What is segmentation and paging in Computer Science?

user1535147 picture user1535147 · May 10, 2014 · Viewed 11k times · Source

I Googled for a long time but I still don't understand how it works as most of the explanation are very technical and there are no illustrations to make it clearer. My primary confusion is that what is its'difference with virtual memory?

I hope this question will have a very good explanation here so that other people who ask the same question can find it here when they Google it.

Answer

aufziehvogel picture aufziehvogel · May 10, 2014

I have to admit, those two concepts can seem quite complicated and similar at the beginning. Sometimes they are also taught confusingly. A good reference in my opinion can be found on osdev.org: Segmentation Paging

For sake of completion, I'll try to explain it here too, but I cannot guarantee correctness, as I have not developed OS for some months.

Segmentation in old 16bit days

Segmentation is the older of both concepts and it is in my opinion the more confusing. Segmentation works on - as the name says - segments. A segment is a continuous block of memory of a specific size. To access memory within each segment we need an offset. This makes a total of two address components, which are in fact stored in two registers. One idea of segmentation was to enlarge memory having only 16-bit registers. The other was some sort of protection, but not as elaborate as that one of paging.
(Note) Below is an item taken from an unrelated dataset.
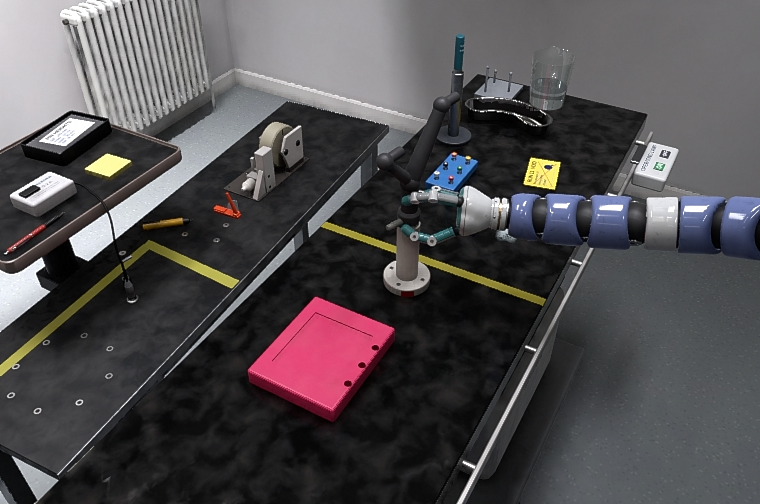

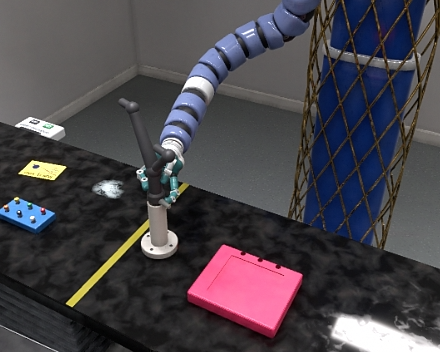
Because we use two registers to access memory now, we can split memory into chunks - as said above, the so called segments. Consider a memory of 1MB (2^20). This can be split into 65536 (2^16, because 16 bits registers) segments of each 16 bytes. Of course, we also have 16 bits registers for the offset. Addressing 16 bytes with 16 bits is quite useless, so it was decided that segments can overlap (which I think also had performance and programming reasons back then).

The following formula is used to access 1MB of memory with segmentation:

Physical address = (A * 0x10) + B

This means the segment will be 16 times the offset. This also means that the address 0x0100 can be accessed in many ways, e.g. by A=0x010 and B=0x0, but also by A=0x0 and B=0x0100.
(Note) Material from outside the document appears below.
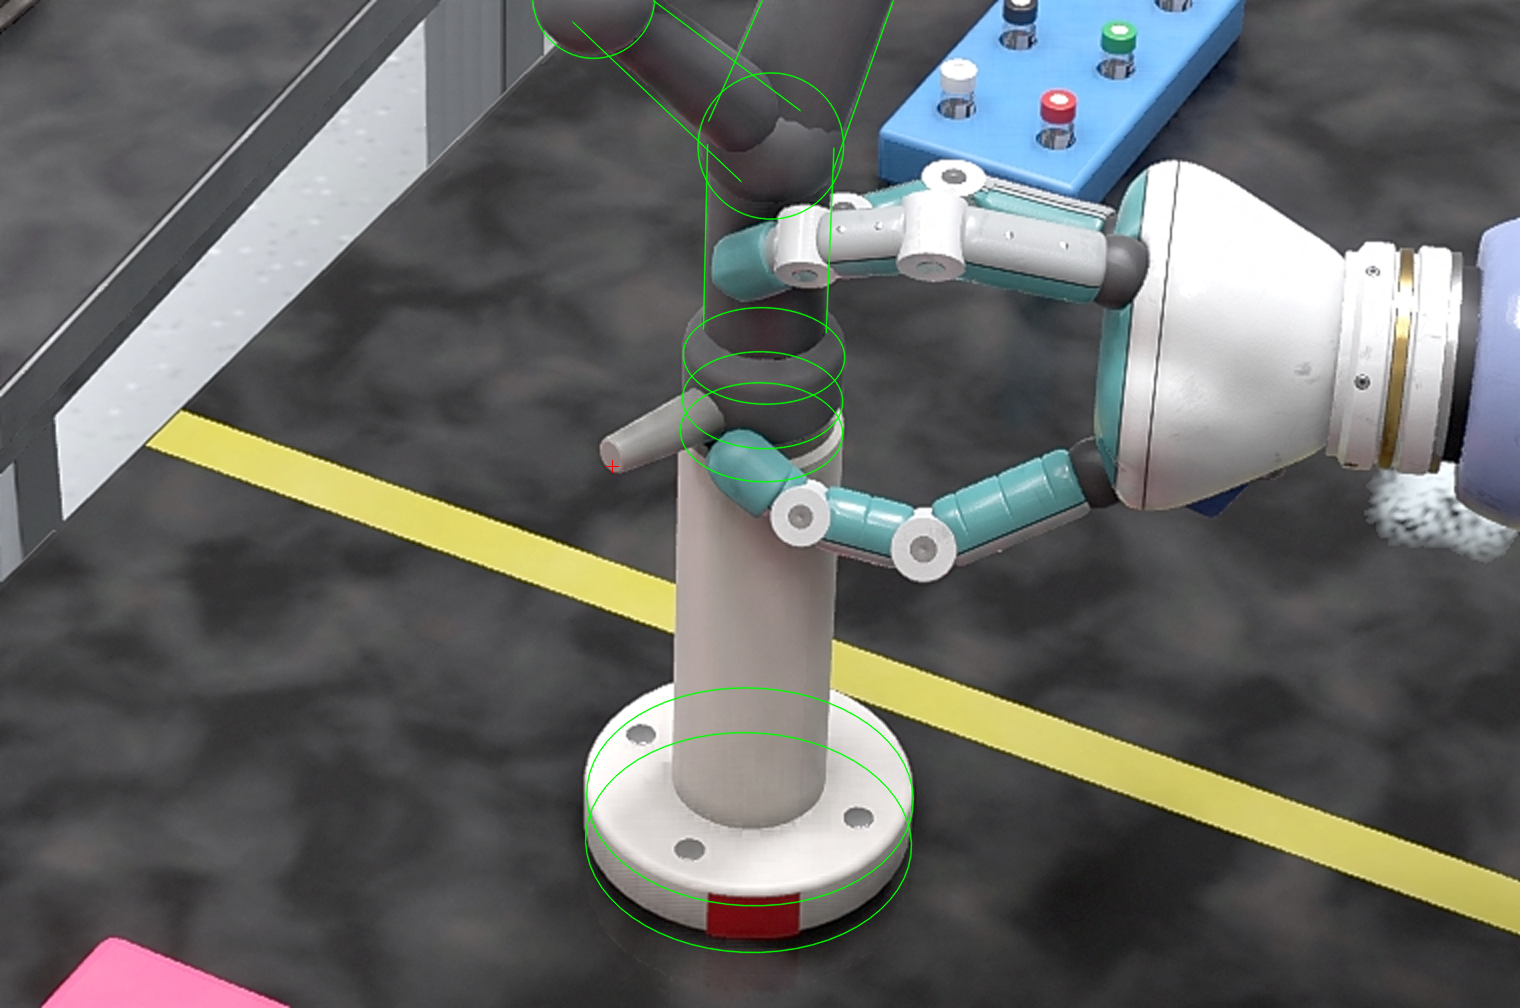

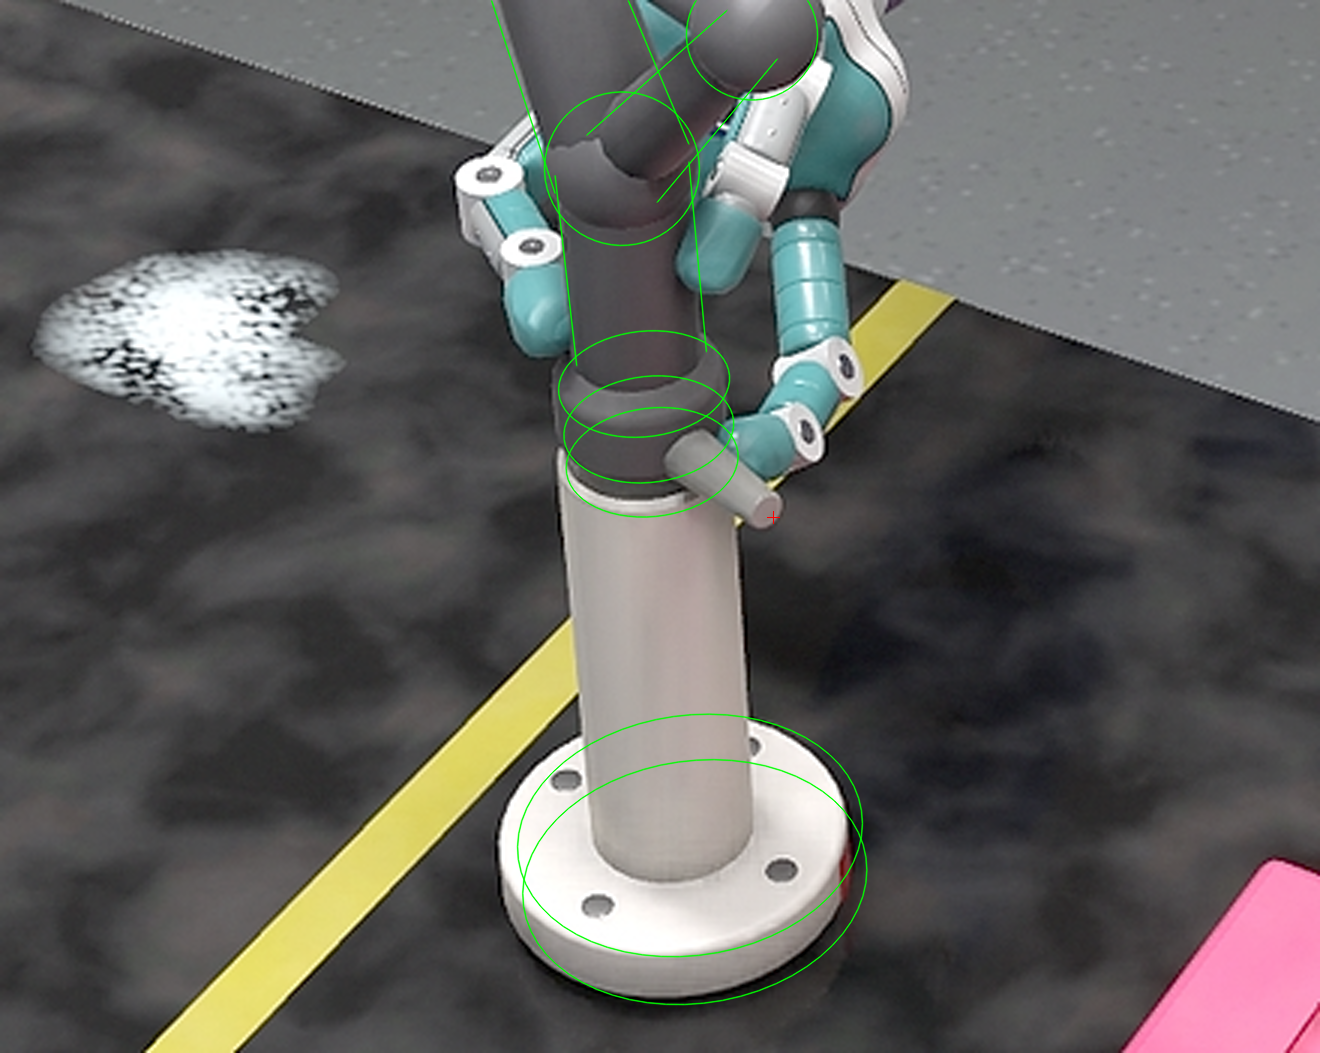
This was segmentation in the old 16bit days.

If you look at assembler programs or try something yourself, you'll see they even have so called registers in assembler: CS and DS (code segment and data segment).

Segmentation in 32bit days

Later a so called Global Descriptor Table (GDT) was introduced. This is a global table (at a specific position in your RAM) in which segment numbers and memory addresses and several other options for each segment are given. This brings us nearer to the concept of paging, but it's still not the same.

So now the programmer himself can decide where segments should start. A new concept also was that in the GDT one could decide how long a segment should be. So not each segment had to be 64kB long (2^16, because of 16 bit registers), but the limit could be defined by the programmer. You could have overlapping segments or also purely separated segments.

When accessing A:B now (still two registers used for accessing memory), A will be the entry in the GDT. So we'll look up the A'th entry in the GDT and see at which memory location the segment starts and how large it is. We then check if B (offset) is within the allowed memory area.

Paging

Now paging is not so different from the newer segmentation approach, but at paging each page has a fixed size. So the limit is no longer programmable, each page has (currently) 4kb. Furthermore, unlike at segmentation, the logical address space can be continuous without the physical addresses being continuous.

Paging also uses tables to look up stuff and you still split the logical address into parts. The first part is the number of the entry in the page table, the second part is the offset. However, now the offset has a fixed length of 12 bits to access 4kb. You can also have more than two parts, then multiple page tables will be used. Two level page tables are quite common, for 64bit systems I think even three level page tables are common.

Ending

I hope I was able to explain it at least a bit, but I think my exaplanation was also confusing. Best thing is to dive into kernel programming and try to implement the most basic stuff when booting an OS. Then you'll find out everything, because due to backwards compability everything is still on our modern PCs.